||aniket dot shah6 at gmail dot com
||Hybrid Dynamical Systems and Computational Topology
A newer method of prostate cancer treatment is intermittent androgen suppresion. From a paper titled "Quantitative mathematical modeling of PSA dynamics of prostate cancer patients treated with intermittent androgen suppression," published in 2012 by K. Aihara et al., we have obtained two systems of first order homogeneous differential equations which model the on and off-treatment dynamics of cancer cells. From these equations we are trying to obtain a map on a manageable phase space corresponding to the levels of cancer cells, which we are trying to analyze computationally.
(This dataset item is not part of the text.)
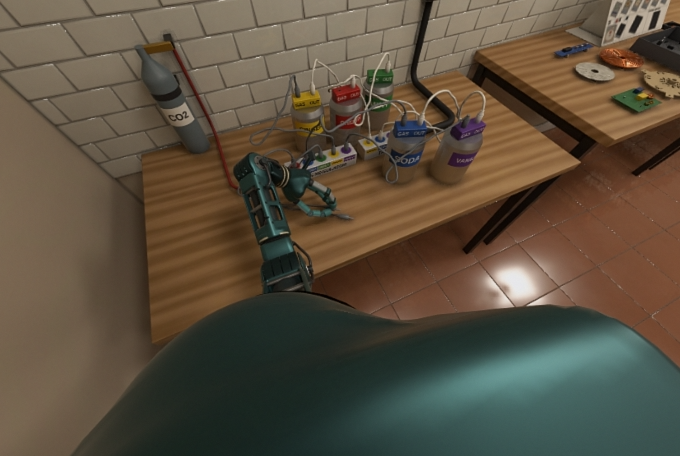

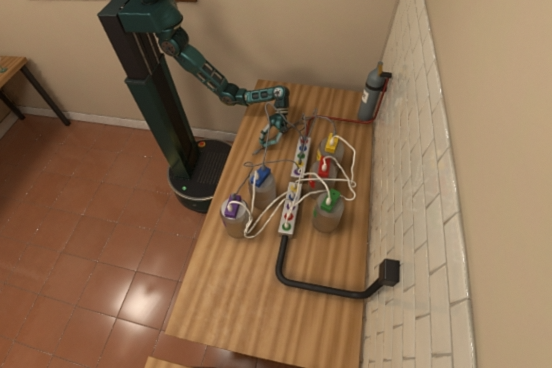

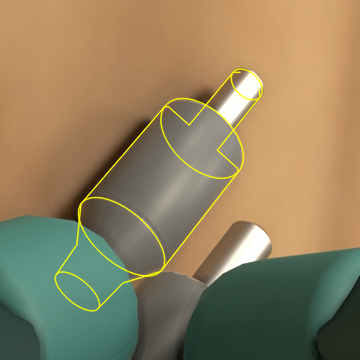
- Met the mentor Professor Konstantin Mischaikow and post-doctoral researcher Shaun Harker, obtained the biology papers to read for background information and relevant mathematical models. Read background material on isolated invariant sets from "Isolated Invariant Sets and the Morse Index" by Charles Conley.
- Week 1:
- Moved in, obtained the differential equations from the paper. Learned from Shaun Harker about the conley-morse database and how the dynamics would be calculated in terms of combinatorial morse sets. Read about stable and unstable equilibria on smooth manifolds.
- Week 2:
- Solved for general form of solutions to the given systems of differential equations. Away.
- Week 3:
- Discussed with Shaun the need to code a zero-finding method in c++ that takes a particular solution particular to the earlier system of differential equations as an intermediate step in the computation of the dynamical map. Learned about c++.
- Week 4:
- Wrote a method in c++ that, given a solution and an initial value of the differential equations we are dealing with, finds the smallest positive root or indicates that one does not exist.
Conley, C., 1978: Isolated Invariant Sets and the Morse Index. American Mathematical Society, 89 pp.
Coddington, E., Levinson, N., 1955: Theory of Ordinary Differential Equations. McGraw-Hill Book Company, Inc., 422 pp.